If a word has 's' sounds you say that it has sibilance

If a word has strong 'b', 'p' or 'd' sounds then they are plosives

If an aspect of a piece of writing attempts to emulate something else you can say that it is 'mimetic' of something, for example if a poem attempts to make use of a beat that is mimetic of a horse trotting

there are loooads I can't think of them all right now


Wow! Somebody mentioned sibilance to me a couple of weeks ago and I had no idea what it was. Thanks!
I honestly wouldn't just throw these words in without fully understanding them and being able to use them in the right context.
MrRead
Leitmotiv - recurring theme or idea.


Is there a difference between a leitmotif and just a motif?
Hendiadys
Abdulla
Wow! Somebody mentioned sibilance to me a couple of weeks ago and I had no idea what it was. Thanks!
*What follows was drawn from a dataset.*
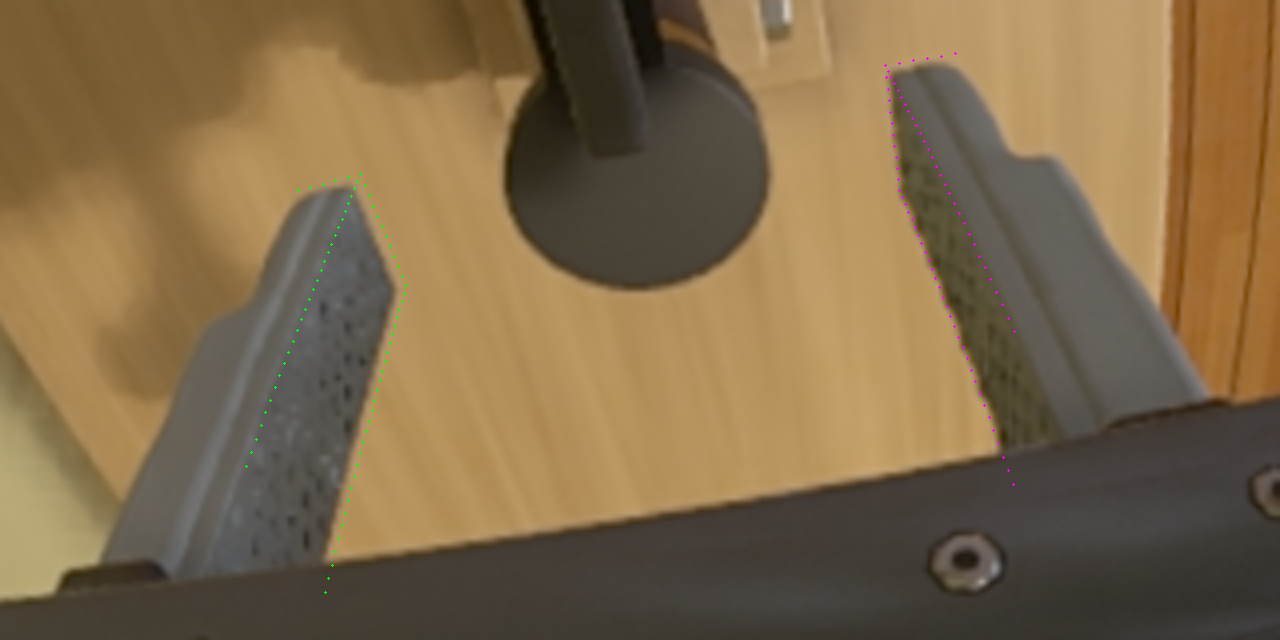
They're incredibly useful, especially for poems which are usually stuffed full of them. Although they're quite simple to spot they create quite a profound evocation of emotion through both the word itself and the sound and the pronunciation of the word, which, if you describe in detail, will give you lotssss of marks :smile:
Reply 27
some words we were told to include where possible:
didactic language
diction
hubris
antithesis
connotation
hyperbole
inversion
litotes
oxymoron
paradox
parallelism
pun
rhetoric
cacophony
euphony
onomatopoeia
dramatic irony
deus ex machina
hamartia
catastrophe
blocking
convention
aside
soliloque
monologue
syntax
tripling
pronouns
allusion
cliche
ambiguity
motif
pace
pathos
pprotagonist
satire
phonology
plosives
fricatives
sibilance

they won't all be relevant, but the sound like useful words!
Reply 28
Is there a word for lexis with many syllables?
The antonym of monosyllabic basically. Cheers
polysyllabic.
Reply 30
Bathos and Pathos?
end-stopping :rofl:
Reply 32
Pathos -= emotive I think.
Bathos = anti-climactic.
So, you'd say "this poem is pathos", what? How would you use it in context? See what I mean, please don't just throw these words in OP.
Reply 34
Nativeenglish
So, you'd say "this poem is pathos", what? How would you use it in context? See what I mean, please don't just throw these words in OP.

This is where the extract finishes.